LGN’s solution to this problem is to feed AI with a sensor’s latent space instead of its raw data. A sensor’s latent space is the abstraction of its input data derived using its intrinsic parameters. This has two key benefits:

  1. The latent space captures a level of redundancy within input data. This makes the AI more robust to data perturbations caused by miscalibration, sensor occlusion, etc. and allows one to normalize the AI and data across a more diverse array of sensors and operating conditions.
  2. In a multisensor system, one can predict what the sensor input data should look like because one can accurately estimate what the latent space should look like.

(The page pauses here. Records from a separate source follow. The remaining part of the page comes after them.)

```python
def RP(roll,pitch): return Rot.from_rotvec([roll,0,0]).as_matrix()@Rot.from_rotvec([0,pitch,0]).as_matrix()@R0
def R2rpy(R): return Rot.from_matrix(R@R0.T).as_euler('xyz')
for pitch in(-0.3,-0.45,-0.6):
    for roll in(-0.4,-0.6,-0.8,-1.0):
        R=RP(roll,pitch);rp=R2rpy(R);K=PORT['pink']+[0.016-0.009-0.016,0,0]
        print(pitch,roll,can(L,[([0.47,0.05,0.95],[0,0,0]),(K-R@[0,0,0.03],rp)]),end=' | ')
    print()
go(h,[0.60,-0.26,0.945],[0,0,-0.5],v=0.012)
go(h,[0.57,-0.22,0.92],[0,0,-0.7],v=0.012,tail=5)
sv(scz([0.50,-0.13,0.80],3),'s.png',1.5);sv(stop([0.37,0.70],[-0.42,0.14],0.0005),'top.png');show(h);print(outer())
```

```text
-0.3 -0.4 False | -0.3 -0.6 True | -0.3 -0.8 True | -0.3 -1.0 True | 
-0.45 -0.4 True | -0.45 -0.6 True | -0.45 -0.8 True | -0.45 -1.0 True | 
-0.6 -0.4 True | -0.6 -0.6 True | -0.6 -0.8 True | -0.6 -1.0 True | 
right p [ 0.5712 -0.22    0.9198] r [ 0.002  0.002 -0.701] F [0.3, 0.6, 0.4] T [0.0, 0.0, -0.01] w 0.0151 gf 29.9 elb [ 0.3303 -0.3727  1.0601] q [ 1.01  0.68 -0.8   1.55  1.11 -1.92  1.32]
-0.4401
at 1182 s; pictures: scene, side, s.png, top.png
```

The ability to predict what sensors should be seeing is extremely powerful and makes it easy to pinpoint data anomalies. Once the system can confirm that an anomaly was caused by miscalibration, the latent space that should have been observed can be decoded to reverse calibrate the extrinsic parameters of the system as well as the intrinsic parameters of the faulty sensors. Ultimately, the latent space can act as the connective tissue that links together intrinsic and extrinsic calibration parameters.

Aftermarket solutions

Companies like Bosch are developing automatic alignment and leveling rigs to help technicians prepare vehicles for target-based calibration more consistently.

However, such equipment is incredibly complex, expensive and requires space and maintenance that most garages cannot afford. This is where Bridgestone and other aftermarket product suppliers/retailers see an opportunity.

Consider first an analogy proposed by Darren Liccardo: maintenance in the aviation space. Aviation maintenance shops are highly regulated and specialized. They also thoroughly record all maintenance done and are equipped with the latest tools and training. As cars become increasingly more automated, we can no longer rely upon today’s underregulated networks of garages and shops.

As mentioned by Reilly Brennan in his post on the future of auto maintenance, the advent of electrification and autonomy makes obsolete most traditional vehicle maintenance tasks. Companies like Bridgestone that have massive available real estate and capital, as well as traditional maintenance centers, should see this as an opportunity to evolve with vehicles and develop specialized shops for AV maintenance that are equipped with the right tools and properly trained technicians.

Ensuring that sensors operate at the highest fidelity

The rate at which automation is hitting the automotive market is much faster than the rate at which sensor calibration is being improved, and this has the potential to cause massive problems in operations, aftermarket and return-to-service scenarios. It is crucial that OEMs, suppliers, fleet operators, insurance providers, academia and creative third parties come together to develop the technology and infrastructure to ensure that our vehicles’ sensors operate at the highest fidelity.